Elle fronça les sourcils dans le soleil. « Plus pareil que j’aurais cru.
— C’est à peu près ça.
— Mais pas aussi mauvais qu’il en a l’air.
— Ah bon ? »
Elle secoua la tête avec vigueur. « J’en ai discuté avec Ben.
Les choses changent. Il m’a dit qu’il se passait des choses ahurissantes en Europe. Les deux prochaines décennies vont être plutôt délirantes. »
Tom en doutait. Il avait vu la place Tian’anmen à la télévision durant le printemps. De gros chars. Des gens fragiles.
« Tout change, insista Joyce. La politique, l’environnement… le temps. Il dit qu’on vit sur le seul continent où l’autosatisfaction reste possible, et que ça ne durera plus très longtemps. Hélas pour nous.
— Oui, j’imagine. Il t’a dit quoi, que l’avenir était une espèce de paradis ?
— Non, non. Les problèmes sont énormes, effrayants. » Elle leva les yeux, écarta les cheveux qui lui tombaient sur le nez. « L’homme qui a tué Lawrence, lui aussi fait partie du futur. Toutes ces horribles choses. La conscription, la famine et de stupides petites guerres.
— C’est ça qu’il faut qu’on attende avec impatience ?
— Peut-être. Pas forcément. Ben vient d’une époque qui voit tout ça comme une espèce de folie. Mais le fait est, Tom, que c’est le futur… ça ne s’est pas encore produit et ça ne se produira pas forcément, du moins pas de cette manière.
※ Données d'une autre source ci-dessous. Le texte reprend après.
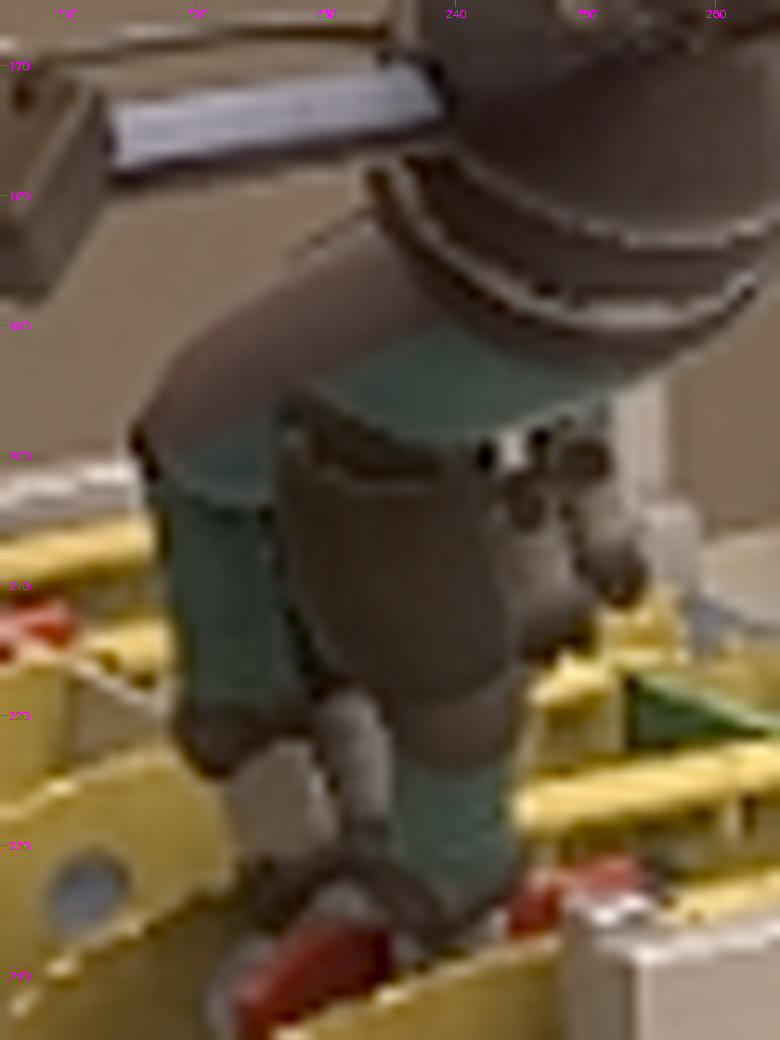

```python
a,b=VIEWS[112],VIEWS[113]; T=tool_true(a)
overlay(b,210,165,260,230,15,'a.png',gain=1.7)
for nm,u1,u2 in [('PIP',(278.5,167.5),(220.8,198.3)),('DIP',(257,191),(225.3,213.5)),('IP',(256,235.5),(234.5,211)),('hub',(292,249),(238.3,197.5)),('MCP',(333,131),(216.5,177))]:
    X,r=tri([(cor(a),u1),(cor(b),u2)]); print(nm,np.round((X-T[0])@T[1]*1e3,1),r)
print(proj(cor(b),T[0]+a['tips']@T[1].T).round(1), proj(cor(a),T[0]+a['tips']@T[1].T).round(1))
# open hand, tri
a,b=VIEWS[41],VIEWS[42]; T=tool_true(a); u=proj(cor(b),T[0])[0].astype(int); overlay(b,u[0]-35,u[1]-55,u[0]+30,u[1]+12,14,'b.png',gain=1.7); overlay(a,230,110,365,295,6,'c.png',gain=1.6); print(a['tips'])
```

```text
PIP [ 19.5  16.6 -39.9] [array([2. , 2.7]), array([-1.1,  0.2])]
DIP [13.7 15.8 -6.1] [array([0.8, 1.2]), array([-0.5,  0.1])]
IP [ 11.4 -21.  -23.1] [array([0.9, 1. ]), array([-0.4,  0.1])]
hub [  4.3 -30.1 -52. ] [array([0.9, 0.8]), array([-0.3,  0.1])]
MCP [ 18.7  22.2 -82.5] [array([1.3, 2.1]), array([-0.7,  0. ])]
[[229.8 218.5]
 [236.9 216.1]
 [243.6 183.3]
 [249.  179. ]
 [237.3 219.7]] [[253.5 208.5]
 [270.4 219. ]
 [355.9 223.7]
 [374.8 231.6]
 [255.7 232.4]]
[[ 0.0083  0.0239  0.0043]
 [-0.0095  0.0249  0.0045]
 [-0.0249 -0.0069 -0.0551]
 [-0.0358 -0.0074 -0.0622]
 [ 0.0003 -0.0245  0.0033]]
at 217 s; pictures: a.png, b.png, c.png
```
— Ce n’est pas logique, Joyce. Le maraudeur vient de quelque part. On ne peut pas le faire disparaître d’un coup de baguette magique.
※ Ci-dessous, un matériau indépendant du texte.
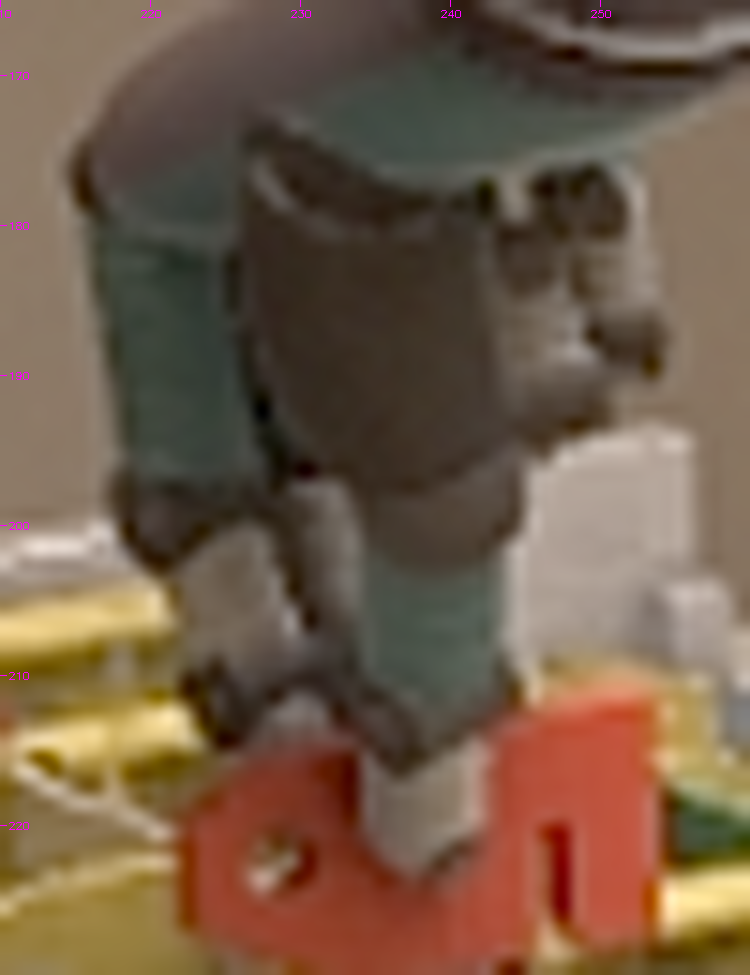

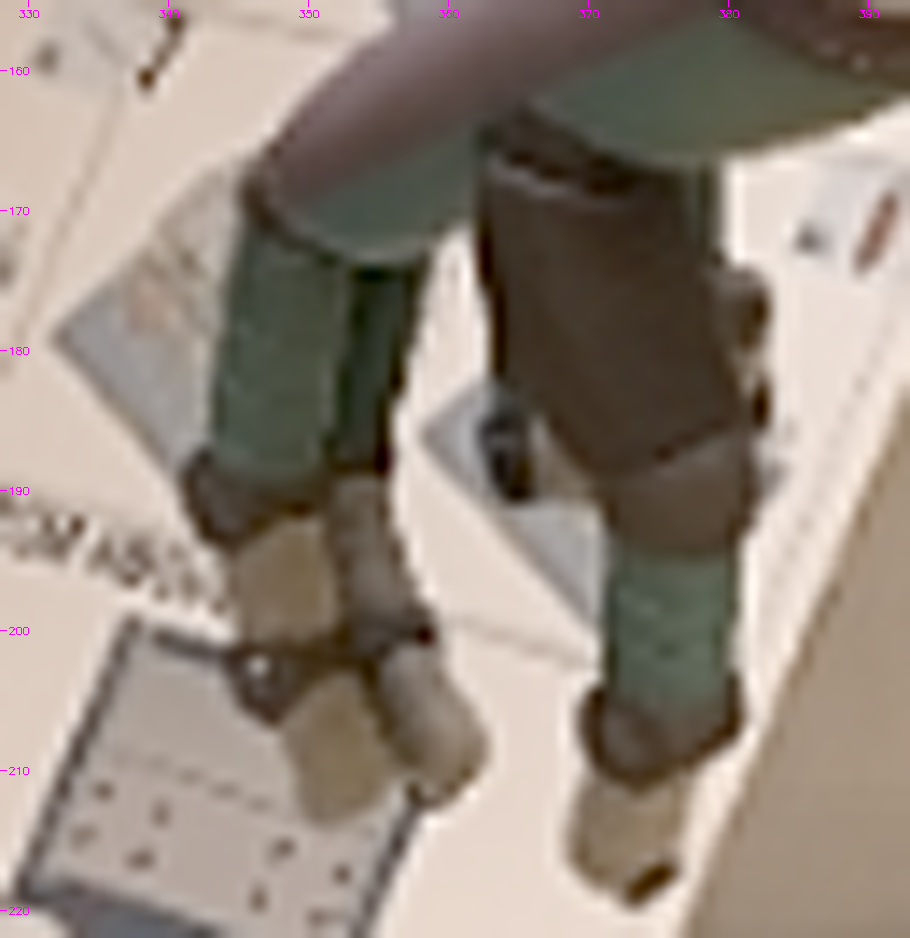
— Il existe bel et bien, concéda Joyce. Mais d’après Ben, quelqu’un qui voyage dans le passé court le risque de perdre l’endroit qu’il a quitté. Ben le court aussi. Si les choses se passent différemment, il pourrait se retrouver orphelin… s’apercevoir en rentrant chez lui que son chez-lui n’est plus là, du moins pas comme dans son souvenir. Ce n’est pas probable, mais pas impossible non plus.
— Le futur est donc inconnaissable.
— Pour moi, l’avenir ressemble à un grand bâtiment dans le brouillard : tu sais qu’il est là, tu peux le retrouver à tâtons, mais tu ne peux pas trop savoir où tant que tu ne l’as pas à portée de main.
— Ça nous laisse plus ou moins dans le noir, fit remarquer Tom.
— L’endroit où on se trouve est toujours le présent et on n’a jamais rien d’autre, en fait… je ne pense pas qu’il faille s’en plaindre. Ben dit que la seule manière de posséder le passé est de le respecter… de ne pas le transformer en quelque chose de désuet, de risible, de pastel ou d’aigre-doux. C’est un endroit réel où vivent des personnes réelles. Et l’avenir est réel parce que nous le construisons à partir d’heures et de jours réels. »
Pas de monde en dehors du monde, se dit Tom.
Pas d’Éden, pas d’Utopie, seulement ce qu’on peut toucher et le fait de le toucher.
Il prit la main de Joyce. Elle regardait l’océan, derrière les cimes des pins et la ville au loin. « Je ne peux pas rester ici, dit-elle. Il faut que je rentre. »
« Je ne sais pas si je peux t’accompagner.
— Je ne sais pas si j’en ai envie. »
Elle se leva et Tom la trouva superbe, avec le soleil de l’après-midi dans les cheveux.
« Hé, dit-elle, ne me regarde pas comme ça. Ce n’est que moi. Une petite paumée de Minneapolis. Sans rien de spécial. »
Il secoua la tête sans rien dire.
« J’étais un fantôme pour toi, dit-elle. Un fantôme d’une idée de ce à quoi la vie ressemblait ou pourrait ressembler, ou de ce que tu en attendais. Sauf que je ne le suis pas. Mais ce n’est pas grave. Peut-être étais-tu toi aussi un fantôme. De ce que je pensais trouver à New York. Quelqu’un d’à la fois mystérieux, sensé et un peu farouche. Eh bien, ce sont des circonstances très étranges. Mais nous voilà, Joyce et Tom, un couple de personnes assez ordinaires.